Hace casi treinta años, cuando leí por primera vez esta afirmación, en mi inicio en el mundo autoral, creí que su sentido, aplicación y alcance era de fácil reconocimiento. Bastaba, pensé, bajo una sencilla interpretación, verificar la existencia o no de los requisitos necesarios para considerar que una manifestación del intelecto humano debía considerarse obra. Al profundizar más en el asunto de la originalidad, fui percatándome que, pese a existir una doctrina mayoritariamente aceptada que rige los principios básicos para calificar lo que debe considerarse como original, las situaciones y hechos que se presentaban hacían muy ricas y animosas las discusiones, académicas o no, sobre la originalidad y la fuerza expresiva como vehículo que pone la obra a disposición y conocimiento del entorno, considerado como todo aquello externo distinto al fuero del autor.

 

Indudablemente que hay infinidad de obras en que la originalidad, cohesionada  con su forma de expresión, aflora de manara inmediata sin necesidad alguna de constatar,  si la misma le otorga individualidad a la manifestación del intelecto. Es esa individualidad,  que reside en la composición o contenido, o bien en la expresión o forma,  la que le permite diferenciarse de cualquier otra del mismo género, otorgándole el “sello personal”1 o impronta del autor. La originalidad debe tener una relevancia mínima suficientemente significativa, que permita concedérsele protección a su autor a través de la propiedad intelectual.

 

El interés del asunto radica en que no toda manifestación del intelecto debe ser considerada obra, existiendo universales limitaciones normativas, como las señaladas el artículo 9,2 del ADPIC y el artículo 2 del TODA/WCT, las que enfatizan que la protección del derecho de autor abarca las expresiones, pero no las ideas, procedimientos, métodos de operación o conceptos matemáticos en sí.

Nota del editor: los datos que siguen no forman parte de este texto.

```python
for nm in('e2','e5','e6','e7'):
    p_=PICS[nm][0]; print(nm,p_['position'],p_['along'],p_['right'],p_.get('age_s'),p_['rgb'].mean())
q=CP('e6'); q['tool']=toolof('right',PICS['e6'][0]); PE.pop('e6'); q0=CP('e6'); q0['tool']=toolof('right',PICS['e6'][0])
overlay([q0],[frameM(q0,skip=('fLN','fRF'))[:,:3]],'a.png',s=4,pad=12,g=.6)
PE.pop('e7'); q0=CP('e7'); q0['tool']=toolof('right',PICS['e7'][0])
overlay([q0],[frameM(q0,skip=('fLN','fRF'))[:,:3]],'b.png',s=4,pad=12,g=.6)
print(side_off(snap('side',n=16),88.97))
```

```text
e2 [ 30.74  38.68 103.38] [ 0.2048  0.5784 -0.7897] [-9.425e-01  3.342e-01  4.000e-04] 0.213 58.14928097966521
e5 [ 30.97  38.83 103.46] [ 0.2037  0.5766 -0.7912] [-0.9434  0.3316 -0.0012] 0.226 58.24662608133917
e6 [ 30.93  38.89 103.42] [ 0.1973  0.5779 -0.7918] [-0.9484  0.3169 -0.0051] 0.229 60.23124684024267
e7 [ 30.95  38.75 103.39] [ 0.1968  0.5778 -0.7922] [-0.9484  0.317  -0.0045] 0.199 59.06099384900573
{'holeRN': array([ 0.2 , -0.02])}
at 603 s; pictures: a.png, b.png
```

Por ello es que “... la originalidad se ha de predicar no sobre la idea plasmada, sino sobre la forma de expresión ...” 2. Resulta tan contundente esta afirmación que  basta se abandonó, por parte de la jurisprudencia estadounidense, la consideración como “obra” de todo aquello que sea el simple resultado del “sudor de la frente”, es decir, fruto de la “habilidad trabajo” y no de la “habilidad creativa”. 

 

En no pocas ocasiones se tiende a confundir el aporte técnico que un profesional hace, por ejemplo al elaborar un plano, con la existencia allí de una obra del ingenio susceptible de ser protegida legalmente. Esta apreciación es incorrecta, pues “Los planos son elaborados utilizando un método estándar que permita que cualquier persona con los conocimientos técnicos necesarios pueda sin problemas entender la información plasmada en ellos. La función de medio informativo que cumple este tipo de planos, conduce generalmente a que su creador tenga que limitarse a utilizar técnicas, elementos y símbolos gráficos que puedan ser entendidos sin posibilidad de duda…”3. Distinto es que se refiera a un plano arquitectónico que contenga, además de las precisiones técnicas, la forma de visualizar una estructura contentivo de elementos expresivos estéticos, sin importar su mérito, pero que pueda ser tenida como distinta a una del mismo género.

 

No es obra, por tanto, aun cuando represente un esfuerzo intelectual calificado que en no pocas ocasiones salva obstáculos procedimentales, la elaboración, llenado o presentación de recaudos, materializado a través de un Informe técnico o similar. Poco importa si su ejecutoria es en cumplimiento de requisitos, los cuales pudieren incluso estar normalizados mediantes formas o formularios. que deben ser llenados, completados o presentados, con la finalidad de cumplir válidamente un trámite que potencialmente genere un acto administrativo, para el otorgamiento o no, de una licencia, autorización, concesión u otra manifestación del  Poder Público. Lo que resulta relevante es determinar si es original y tiene una fuerza expresiva que lo diferencie.

 

Tampoco son obras, los recetarios de comida, pues ““realmente que «mandar freir», cocer, asar, condimentar esto o aquello,  no puede ser propiedad de nadie. Mas aconsejar a que se fría tal y cual cantidad, mandar a que se cocine durante cierto lapso de tiempo, recomendar que se ase así o asao, decir que se condimente de éste o de aquel modo, no constituye ingenio…” 4. Similar análisis aplica, por ejemplo, para “…un libro sobre perspectiva, no importa cuántos dibujos o ilustraciones pueda contener, no da derecho exclusivo a los modos de dibujar descritos, aunque pudiera ser que nunca antes hayan sido conocidos o usados” 5 . Y es que no existe un mecanismo de protección basado en un derecho de exclusiva, que impida que los resultados de un esfuerzo intelectual no constitutivo de una obra, puedan ser aprovechados sin ninguna contraprestación por terceras personas.

 

Podemos concluir afirmando que: “A cualquier definición que se recurra sobre la obra intelectual, se encontrará como constante que ella está referida de una u otra forma a una creación de la inteligencia, con notas de originalidad y significación personal”. 6. En ausencia de tales notas, el Derecho de Autor no puede brindar protección legal.

 

 

1. Corte Constitucional. CERLALC/Datalex. Bogotá, Colombia. 20-6-1996. 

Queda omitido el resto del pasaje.